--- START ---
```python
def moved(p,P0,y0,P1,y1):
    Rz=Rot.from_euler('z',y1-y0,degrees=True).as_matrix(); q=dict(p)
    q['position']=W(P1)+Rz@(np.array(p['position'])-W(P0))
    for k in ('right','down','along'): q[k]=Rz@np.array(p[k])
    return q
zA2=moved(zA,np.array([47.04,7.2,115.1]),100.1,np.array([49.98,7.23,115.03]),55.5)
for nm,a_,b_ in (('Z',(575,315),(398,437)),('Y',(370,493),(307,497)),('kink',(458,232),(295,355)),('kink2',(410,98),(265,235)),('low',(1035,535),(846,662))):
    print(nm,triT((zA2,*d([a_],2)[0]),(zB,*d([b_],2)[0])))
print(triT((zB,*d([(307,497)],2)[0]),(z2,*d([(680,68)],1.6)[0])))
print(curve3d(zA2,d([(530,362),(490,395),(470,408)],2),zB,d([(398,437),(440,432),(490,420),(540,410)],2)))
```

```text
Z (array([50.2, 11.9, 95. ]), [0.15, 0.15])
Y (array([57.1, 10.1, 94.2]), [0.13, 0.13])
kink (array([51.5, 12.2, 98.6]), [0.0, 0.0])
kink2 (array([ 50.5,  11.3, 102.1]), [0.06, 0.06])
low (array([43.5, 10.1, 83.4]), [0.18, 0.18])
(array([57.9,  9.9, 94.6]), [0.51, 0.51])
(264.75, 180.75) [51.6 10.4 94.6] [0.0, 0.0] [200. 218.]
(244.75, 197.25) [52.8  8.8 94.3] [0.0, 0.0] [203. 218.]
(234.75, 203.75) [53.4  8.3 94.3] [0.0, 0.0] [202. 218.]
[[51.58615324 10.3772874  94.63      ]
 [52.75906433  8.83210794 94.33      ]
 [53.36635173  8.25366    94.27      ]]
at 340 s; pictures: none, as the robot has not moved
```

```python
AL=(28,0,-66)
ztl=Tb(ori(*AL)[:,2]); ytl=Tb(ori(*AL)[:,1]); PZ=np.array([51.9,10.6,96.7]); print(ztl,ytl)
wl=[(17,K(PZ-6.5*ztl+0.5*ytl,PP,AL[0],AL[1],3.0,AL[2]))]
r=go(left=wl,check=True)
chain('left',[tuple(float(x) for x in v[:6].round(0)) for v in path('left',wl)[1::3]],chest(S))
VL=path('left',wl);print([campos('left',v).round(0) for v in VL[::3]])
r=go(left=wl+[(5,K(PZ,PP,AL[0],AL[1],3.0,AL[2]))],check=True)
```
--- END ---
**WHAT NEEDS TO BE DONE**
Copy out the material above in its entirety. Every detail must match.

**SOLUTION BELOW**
```python
def moved(p,P0,y0,P1,y1):
    Rz=Rot.from_euler('z',y1-y0,degrees=True).as_matrix(); q=dict(p)
    q['position']=W(P1)+Rz@(np.array(p['position'])-W(P0))
    for k in ('right','down','along'): q[k]=Rz@np.array(p[k])
    return q
zA2=moved(zA,np.array([47.04,7.2,115.1]),100.1,np.array([49.98,7.23,115.03]),55.5)
for nm,a_,b_ in (('Z',(575,315),(398,437)),('Y',(370,493),(307,497)),('kink',(458,232),(295,355)),('kink2',(410,98),(265,235)),('low',(1035,535),(846,662))):
    print(nm,triT((zA2,*d([a_],2)[0]),(zB,*d([b_],2)[0])))
print(triT((zB,*d([(307,497)],2)[0]),(z2,*d([(680,68)],1.6)[0])))
print(curve3d(zA2,d([(530,362),(490,395),(470,408)],2),zB,d([(398,437),(440,432),(490,420),(540,410)],2)))
```

```text
Z (array([50.2, 11.9, 95. ]), [0.15, 0.15])
Y (array([57.1, 10.1, 94.2]), [0.13, 0.13])
kink (array([51.5, 12.2, 98.6]), [0.0, 0.0])
kink2 (array([ 50.5,  11.3, 102.1]), [0.06, 0.06])
low (array([43.5, 10.1, 83.4]), [0.18, 0.18])
(array([57.9,  9.9, 94.6]), [0.51, 0.51])
(264.75, 180.75) [51.6 10.4 94.6] [0.0, 0.0] [200. 218.]
(244.75, 197.25) [52.8  8.8 94.3] [0.0, 0.0] [203. 218.]
(234.75, 203.75) [53.4  8.3 94.3] [0.0, 0.0] [202. 218.]
[[51.58615324 10.3772874  94.63      ]
 [52.75906433  8.83210794 94.33      ]
 [53.36635173  8.25366    94.27      ]]
at 340 s; pictures: none, as the robot has not moved
```

```python
AL=(28,0,-66)
ztl=Tb(ori(*AL)[:,2]); ytl=Tb(ori(*AL)[:,1]); PZ=np.array([51.9,10.6,96.7]); print(ztl,ytl)
wl=[(17,K(PZ-6.5*ztl+0.5*ytl,PP,AL[0],AL[1],3.0,AL[2]))]
r=go(left=wl,check=True)
chain('left',[tuple(float(x) for x in v[:6].round(0)) for v in path('left',wl)[1::3]],chest(S))
VL=path('left',wl);print([campos('left',v).round(0) for v in VL[::3]])
r=go(left=wl+[(5,K(PZ,PP,AL[0],AL[1],3.0,AL[2]))],check=True)
```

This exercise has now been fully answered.